2003年のヒトゲノム配列解読完了宣言の後,個人間の配列の違い(多様性)が調べ始められた.
中でも一塩基多型(SNP)は,糖尿病など多くの人がかかる生活習慣病の原因あるいはマーカーとなる可能性が高いため, SNPのカタログを作ることがなされた.特に東大医科研とJSTによるJSNPは,遺伝子周辺・高精度・高密度・網羅的で, 世界の代表である.SNPを患者集団と一般集団とで調べ比較することをゲノム上で行うことをゲノムワイド関連解析というが, 2002年,当ゲノム医科学研究センターから世界初の成果(心筋梗塞関連遺伝子発見)を発信した.
その方法を遺伝子外にも拡張し適用するため,国際HapMap計画が発足し我々も参画した.
得られたSNPセットがチップに載せられ,我々に遅れること5年後,世界でゲノムワイド関連解析が爆発的に広まった. さて,東大医科研と当センターはさらに先んじ2003年,47疾患,30万症例のDNA・血清・ 臨床情報を集めるバイオバンクジャパンを立ち上げ,多くの疾患・薬剤応答関連遺伝子を発見した. そして今,次世代シークエンサーによるパーソナルゲノムの解読により,より個人的な多様性の解析も可能になりつつある. 特に日本人の標準ゲノムセットを持つことは医学・集団人類遺伝学研究で極めて重要である. 我々はその一環として日本人の全ゲノム解読・包括的解析を初めて行った[1].また現在,国際がんゲノム研究を進めている[2]. 今や全世界の医療システムとして個人ごとの治療法の選択,予測による予防が視野に入ったが, 多くの人の膨大な全ゲノム配列データを正確,高速,詳細,包括的に解析する必要がある[1]. また疾患研究の解析手法にも戦略が必要である.本講演では, 次世代シークエンサーによる配列決定での統計科学・情報科学的課題について議論を行う.

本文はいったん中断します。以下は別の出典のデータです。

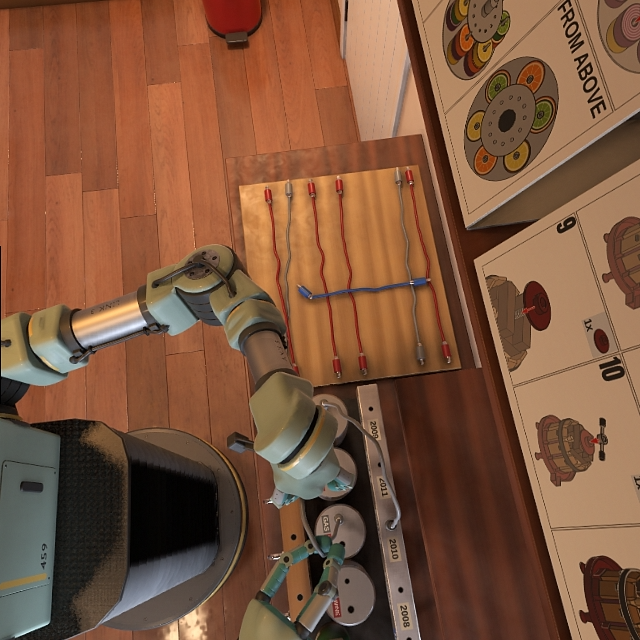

[1] A.Fujimoto, H.Nakagawa, N.Hosono, K.Nakano, T.Abe, K.A.Boroevich, M.Nagasaki, R.Yamaguchi, T.Shibuya, M.Kubo, S.Miyano, Y.Nakamura, and T.Tsunoda. Whole genome sequencing and comprehensive variant analysis of a Japanese individual using massively parallel sequencing. Nature Genetics, 42, 931-936 (2010).
[2] The International Cancer Genome Consortium. International network of cancer genome projects. Nature, 464, 993-998 (2010).